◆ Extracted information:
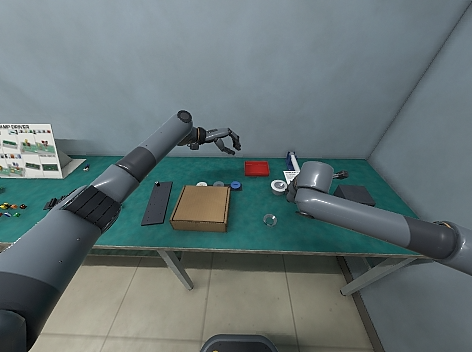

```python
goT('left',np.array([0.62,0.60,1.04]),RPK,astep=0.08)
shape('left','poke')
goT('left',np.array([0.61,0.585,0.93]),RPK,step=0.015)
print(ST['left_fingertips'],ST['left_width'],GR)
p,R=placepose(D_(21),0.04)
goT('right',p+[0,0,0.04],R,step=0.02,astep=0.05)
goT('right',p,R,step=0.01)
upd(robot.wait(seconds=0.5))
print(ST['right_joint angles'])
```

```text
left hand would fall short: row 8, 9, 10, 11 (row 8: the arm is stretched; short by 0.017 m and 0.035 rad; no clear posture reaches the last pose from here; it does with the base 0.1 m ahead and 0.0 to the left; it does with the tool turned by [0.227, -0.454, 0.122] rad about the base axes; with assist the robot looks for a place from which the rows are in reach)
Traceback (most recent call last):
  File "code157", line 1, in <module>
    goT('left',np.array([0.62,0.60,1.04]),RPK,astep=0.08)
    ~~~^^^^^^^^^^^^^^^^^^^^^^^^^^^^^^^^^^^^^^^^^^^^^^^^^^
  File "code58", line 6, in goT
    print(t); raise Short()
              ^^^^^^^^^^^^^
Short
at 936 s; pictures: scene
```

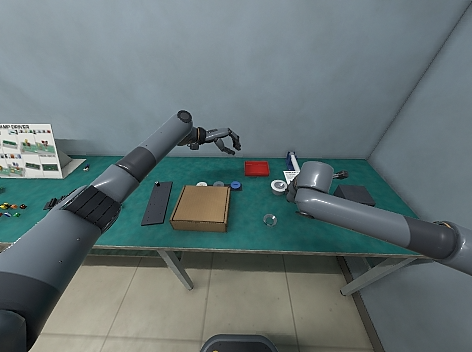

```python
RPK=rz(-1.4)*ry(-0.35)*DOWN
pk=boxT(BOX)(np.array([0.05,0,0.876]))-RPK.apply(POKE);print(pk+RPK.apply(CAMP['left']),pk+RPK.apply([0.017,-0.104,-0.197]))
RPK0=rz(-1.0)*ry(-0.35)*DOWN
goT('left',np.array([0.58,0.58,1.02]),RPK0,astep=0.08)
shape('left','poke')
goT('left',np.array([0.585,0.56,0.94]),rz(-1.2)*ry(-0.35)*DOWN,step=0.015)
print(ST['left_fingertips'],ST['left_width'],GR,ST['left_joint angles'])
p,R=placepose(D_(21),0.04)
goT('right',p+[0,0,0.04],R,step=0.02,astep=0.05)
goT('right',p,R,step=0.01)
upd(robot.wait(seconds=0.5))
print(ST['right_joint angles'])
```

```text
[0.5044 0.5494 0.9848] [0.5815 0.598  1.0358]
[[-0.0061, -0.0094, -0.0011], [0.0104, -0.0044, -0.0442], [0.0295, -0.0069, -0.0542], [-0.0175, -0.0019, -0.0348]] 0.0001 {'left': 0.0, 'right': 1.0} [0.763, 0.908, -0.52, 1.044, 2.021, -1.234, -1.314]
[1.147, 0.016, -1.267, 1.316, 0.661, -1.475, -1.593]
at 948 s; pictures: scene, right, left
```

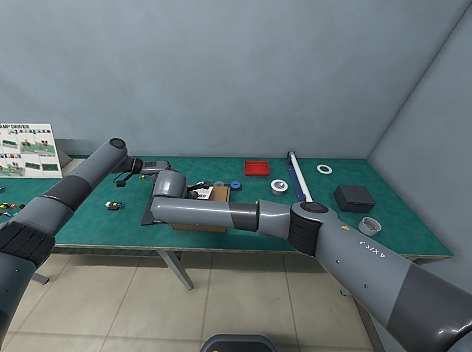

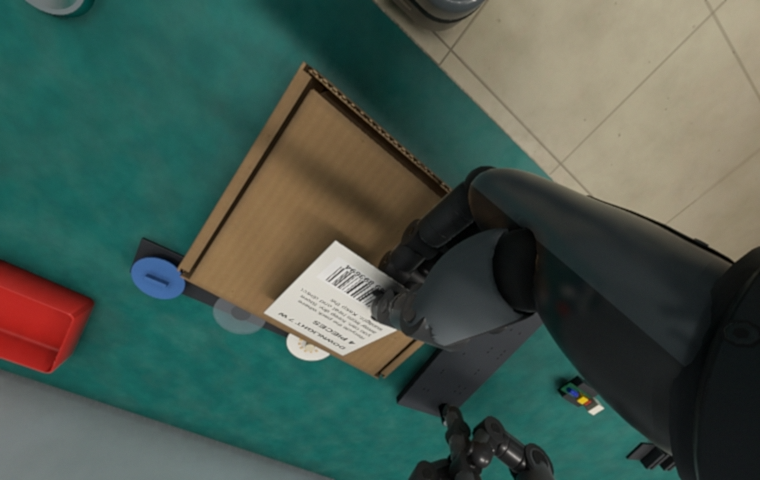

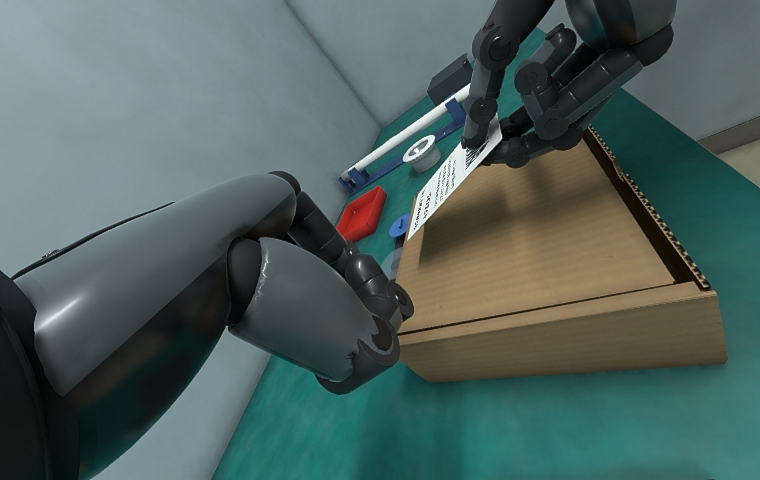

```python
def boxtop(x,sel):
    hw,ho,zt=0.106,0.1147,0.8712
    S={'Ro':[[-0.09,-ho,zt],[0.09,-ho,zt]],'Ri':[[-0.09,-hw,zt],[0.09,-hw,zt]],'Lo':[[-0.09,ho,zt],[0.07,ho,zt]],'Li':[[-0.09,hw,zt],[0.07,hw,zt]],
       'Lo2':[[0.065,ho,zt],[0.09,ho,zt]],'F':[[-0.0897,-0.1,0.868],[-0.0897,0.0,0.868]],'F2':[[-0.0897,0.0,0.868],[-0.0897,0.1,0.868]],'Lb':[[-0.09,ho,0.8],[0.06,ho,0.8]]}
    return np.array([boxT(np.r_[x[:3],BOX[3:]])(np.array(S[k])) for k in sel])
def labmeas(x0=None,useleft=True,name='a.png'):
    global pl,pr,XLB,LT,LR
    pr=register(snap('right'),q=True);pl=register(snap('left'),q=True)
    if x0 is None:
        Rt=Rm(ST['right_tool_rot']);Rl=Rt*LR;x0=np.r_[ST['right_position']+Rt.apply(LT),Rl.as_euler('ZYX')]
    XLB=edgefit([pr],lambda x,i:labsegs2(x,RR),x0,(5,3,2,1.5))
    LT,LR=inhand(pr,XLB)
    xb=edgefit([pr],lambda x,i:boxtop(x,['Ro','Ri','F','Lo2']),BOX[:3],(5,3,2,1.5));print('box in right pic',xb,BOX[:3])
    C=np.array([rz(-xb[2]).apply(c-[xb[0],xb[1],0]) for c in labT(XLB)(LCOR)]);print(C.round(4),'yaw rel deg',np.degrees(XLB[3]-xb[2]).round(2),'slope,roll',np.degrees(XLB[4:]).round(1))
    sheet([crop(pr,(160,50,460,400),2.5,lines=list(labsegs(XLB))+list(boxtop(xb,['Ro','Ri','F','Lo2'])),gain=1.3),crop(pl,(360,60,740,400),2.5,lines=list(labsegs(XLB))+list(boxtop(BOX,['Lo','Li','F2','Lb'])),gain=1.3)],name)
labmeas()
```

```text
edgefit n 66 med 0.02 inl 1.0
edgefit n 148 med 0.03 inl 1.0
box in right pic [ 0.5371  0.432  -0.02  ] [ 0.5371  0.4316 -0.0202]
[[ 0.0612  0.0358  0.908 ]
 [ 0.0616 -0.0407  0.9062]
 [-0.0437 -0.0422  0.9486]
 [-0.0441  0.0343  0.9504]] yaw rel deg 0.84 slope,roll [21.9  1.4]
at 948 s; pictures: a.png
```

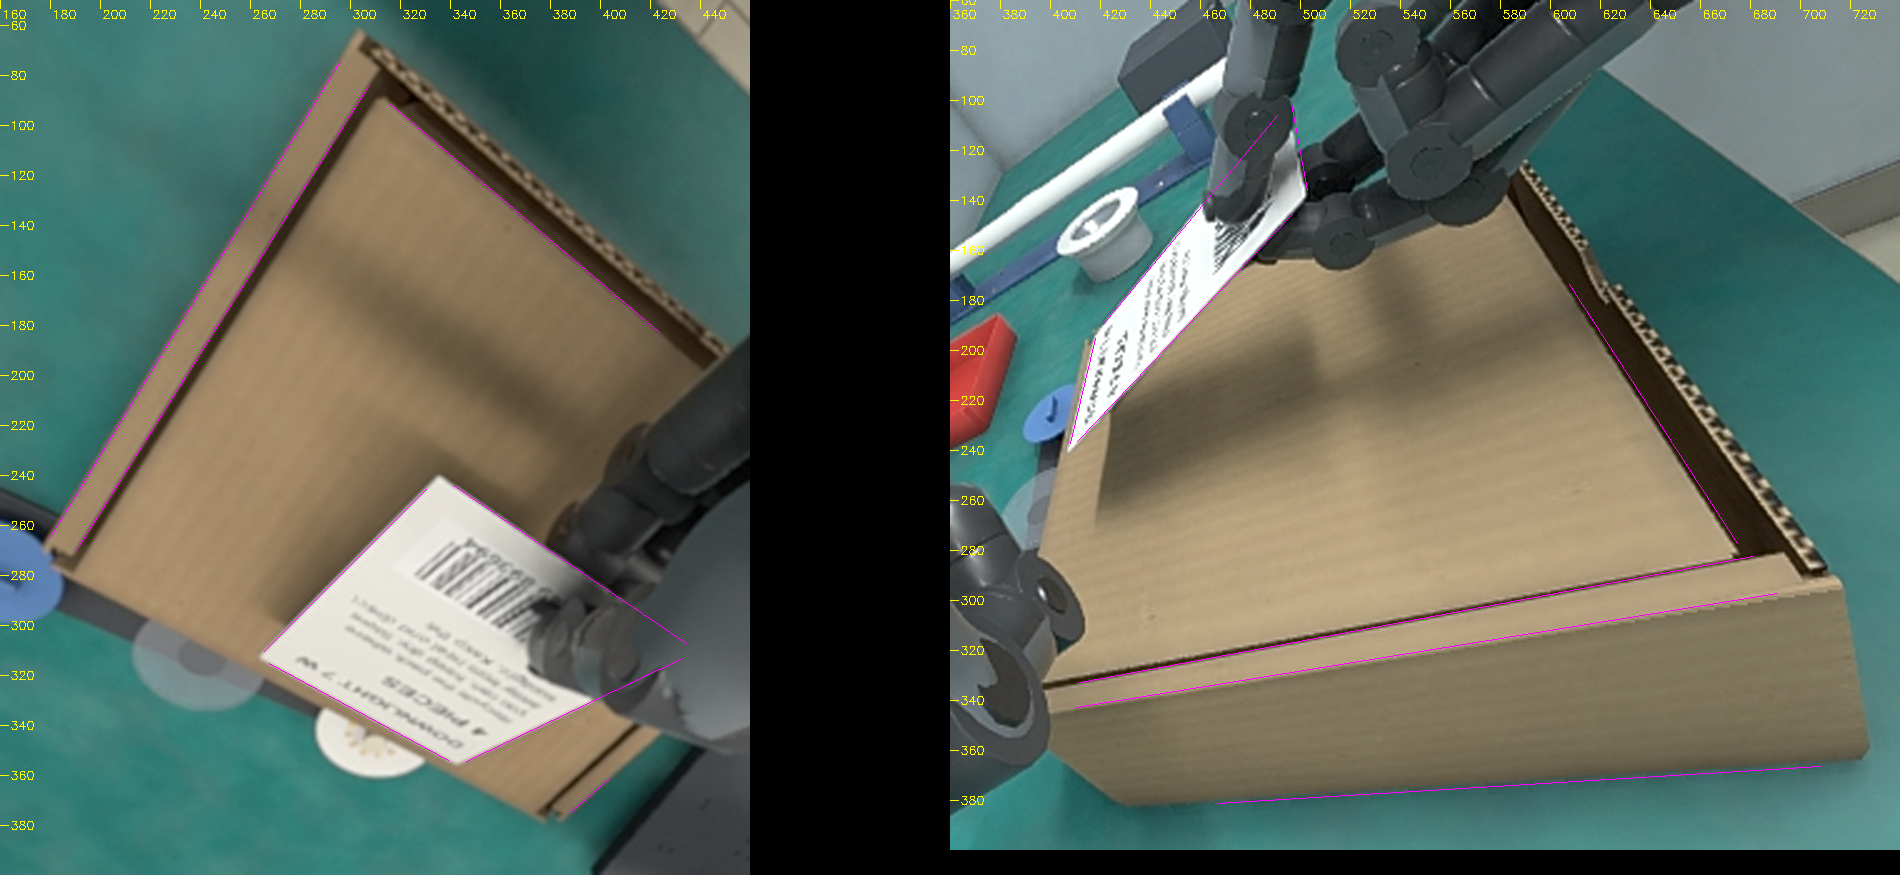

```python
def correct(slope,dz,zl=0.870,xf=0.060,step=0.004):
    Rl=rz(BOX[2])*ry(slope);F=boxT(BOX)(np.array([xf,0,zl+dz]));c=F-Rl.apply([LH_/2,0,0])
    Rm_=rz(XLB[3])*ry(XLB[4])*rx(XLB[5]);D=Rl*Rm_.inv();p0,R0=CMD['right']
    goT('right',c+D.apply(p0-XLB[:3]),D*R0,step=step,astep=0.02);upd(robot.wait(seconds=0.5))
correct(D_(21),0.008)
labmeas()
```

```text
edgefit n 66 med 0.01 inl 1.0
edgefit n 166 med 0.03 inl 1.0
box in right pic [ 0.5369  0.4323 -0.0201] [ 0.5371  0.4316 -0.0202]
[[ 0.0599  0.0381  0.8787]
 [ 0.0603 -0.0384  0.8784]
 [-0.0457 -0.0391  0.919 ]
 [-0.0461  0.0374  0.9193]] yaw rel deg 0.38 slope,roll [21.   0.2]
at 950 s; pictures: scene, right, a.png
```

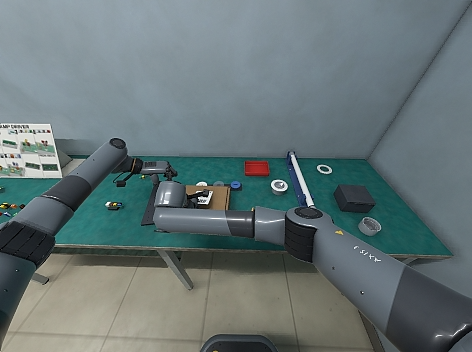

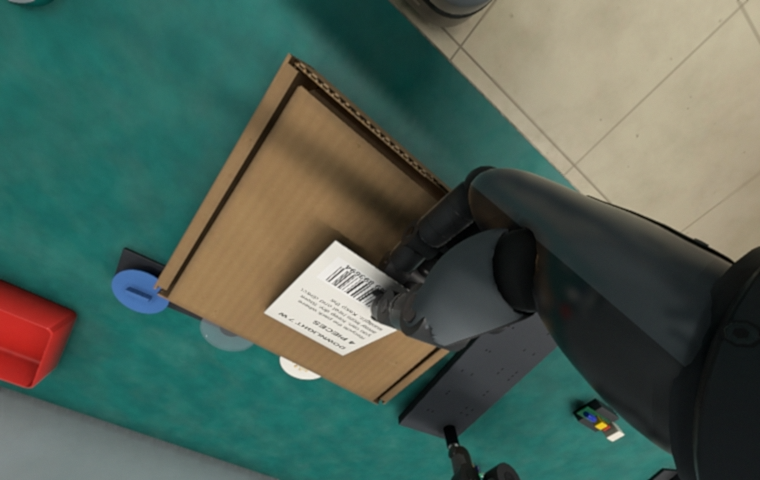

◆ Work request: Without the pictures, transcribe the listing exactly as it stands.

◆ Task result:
```python
goT('left',np.array([0.62,0.60,1.04]),RPK,astep=0.08)
shape('left','poke')
goT('left',np.array([0.61,0.585,0.93]),RPK,step=0.015)
print(ST['left_fingertips'],ST['left_width'],GR)
p,R=placepose(D_(21),0.04)
goT('right',p+[0,0,0.04],R,step=0.02,astep=0.05)
goT('right',p,R,step=0.01)
upd(robot.wait(seconds=0.5))
print(ST['right_joint angles'])
```

```text
left hand would fall short: row 8, 9, 10, 11 (row 8: the arm is stretched; short by 0.017 m and 0.035 rad; no clear posture reaches the last pose from here; it does with the base 0.1 m ahead and 0.0 to the left; it does with the tool turned by [0.227, -0.454, 0.122] rad about the base axes; with assist the robot looks for a place from which the rows are in reach)
Traceback (most recent call last):
  File "code157", line 1, in <module>
    goT('left',np.array([0.62,0.60,1.04]),RPK,astep=0.08)
    ~~~^^^^^^^^^^^^^^^^^^^^^^^^^^^^^^^^^^^^^^^^^^^^^^^^^^
  File "code58", line 6, in goT
    print(t); raise Short()
              ^^^^^^^^^^^^^
Short
at 936 s; pictures: scene
```


```python
RPK=rz(-1.4)*ry(-0.35)*DOWN
pk=boxT(BOX)(np.array([0.05,0,0.876]))-RPK.apply(POKE);print(pk+RPK.apply(CAMP['left']),pk+RPK.apply([0.017,-0.104,-0.197]))
RPK0=rz(-1.0)*ry(-0.35)*DOWN
goT('left',np.array([0.58,0.58,1.02]),RPK0,astep=0.08)
shape('left','poke')
goT('left',np.array([0.585,0.56,0.94]),rz(-1.2)*ry(-0.35)*DOWN,step=0.015)
print(ST['left_fingertips'],ST['left_width'],GR,ST['left_joint angles'])
p,R=placepose(D_(21),0.04)
goT('right',p+[0,0,0.04],R,step=0.02,astep=0.05)
goT('right',p,R,step=0.01)
upd(robot.wait(seconds=0.5))
print(ST['right_joint angles'])
```

```text
[0.5044 0.5494 0.9848] [0.5815 0.598  1.0358]
[[-0.0061, -0.0094, -0.0011], [0.0104, -0.0044, -0.0442], [0.0295, -0.0069, -0.0542], [-0.0175, -0.0019, -0.0348]] 0.0001 {'left': 0.0, 'right': 1.0} [0.763, 0.908, -0.52, 1.044, 2.021, -1.234, -1.314]
[1.147, 0.016, -1.267, 1.316, 0.661, -1.475, -1.593]
at 948 s; pictures: scene, right, left
```




```python
def boxtop(x,sel):
    hw,ho,zt=0.106,0.1147,0.8712
    S={'Ro':[[-0.09,-ho,zt],[0.09,-ho,zt]],'Ri':[[-0.09,-hw,zt],[0.09,-hw,zt]],'Lo':[[-0.09,ho,zt],[0.07,ho,zt]],'Li':[[-0.09,hw,zt],[0.07,hw,zt]],
       'Lo2':[[0.065,ho,zt],[0.09,ho,zt]],'F':[[-0.0897,-0.1,0.868],[-0.0897,0.0,0.868]],'F2':[[-0.0897,0.0,0.868],[-0.0897,0.1,0.868]],'Lb':[[-0.09,ho,0.8],[0.06,ho,0.8]]}
    return np.array([boxT(np.r_[x[:3],BOX[3:]])(np.array(S[k])) for k in sel])
def labmeas(x0=None,useleft=True,name='a.png'):
    global pl,pr,XLB,LT,LR
    pr=register(snap('right'),q=True);pl=register(snap('left'),q=True)
    if x0 is None:
        Rt=Rm(ST['right_tool_rot']);Rl=Rt*LR;x0=np.r_[ST['right_position']+Rt.apply(LT),Rl.as_euler('ZYX')]
    XLB=edgefit([pr],lambda x,i:labsegs2(x,RR),x0,(5,3,2,1.5))
    LT,LR=inhand(pr,XLB)
    xb=edgefit([pr],lambda x,i:boxtop(x,['Ro','Ri','F','Lo2']),BOX[:3],(5,3,2,1.5));print('box in right pic',xb,BOX[:3])
    C=np.array([rz(-xb[2]).apply(c-[xb[0],xb[1],0]) for c in labT(XLB)(LCOR)]);print(C.round(4),'yaw rel deg',np.degrees(XLB[3]-xb[2]).round(2),'slope,roll',np.degrees(XLB[4:]).round(1))
    sheet([crop(pr,(160,50,460,400),2.5,lines=list(labsegs(XLB))+list(boxtop(xb,['Ro','Ri','F','Lo2'])),gain=1.3),crop(pl,(360,60,740,400),2.5,lines=list(labsegs(XLB))+list(boxtop(BOX,['Lo','Li','F2','Lb'])),gain=1.3)],name)
labmeas()
```

```text
edgefit n 66 med 0.02 inl 1.0
edgefit n 148 med 0.03 inl 1.0
box in right pic [ 0.5371  0.432  -0.02  ] [ 0.5371  0.4316 -0.0202]
[[ 0.0612  0.0358  0.908 ]
 [ 0.0616 -0.0407  0.9062]
 [-0.0437 -0.0422  0.9486]
 [-0.0441  0.0343  0.9504]] yaw rel deg 0.84 slope,roll [21.9  1.4]
at 948 s; pictures: a.png
```


```python
def correct(slope,dz,zl=0.870,xf=0.060,step=0.004):
    Rl=rz(BOX[2])*ry(slope);F=boxT(BOX)(np.array([xf,0,zl+dz]));c=F-Rl.apply([LH_/2,0,0])
    Rm_=rz(XLB[3])*ry(XLB[4])*rx(XLB[5]);D=Rl*Rm_.inv();p0,R0=CMD['right']
    goT('right',c+D.apply(p0-XLB[:3]),D*R0,step=step,astep=0.02);upd(robot.wait(seconds=0.5))
correct(D_(21),0.008)
labmeas()
```

```text
edgefit n 66 med 0.01 inl 1.0
edgefit n 166 med 0.03 inl 1.0
box in right pic [ 0.5369  0.4323 -0.0201] [ 0.5371  0.4316 -0.0202]
[[ 0.0599  0.0381  0.8787]
 [ 0.0603 -0.0384  0.8784]
 [-0.0457 -0.0391  0.919 ]
 [-0.0461  0.0374  0.9193]] yaw rel deg 0.38 slope,roll [21.   0.2]
at 950 s; pictures: scene, right, a.png
```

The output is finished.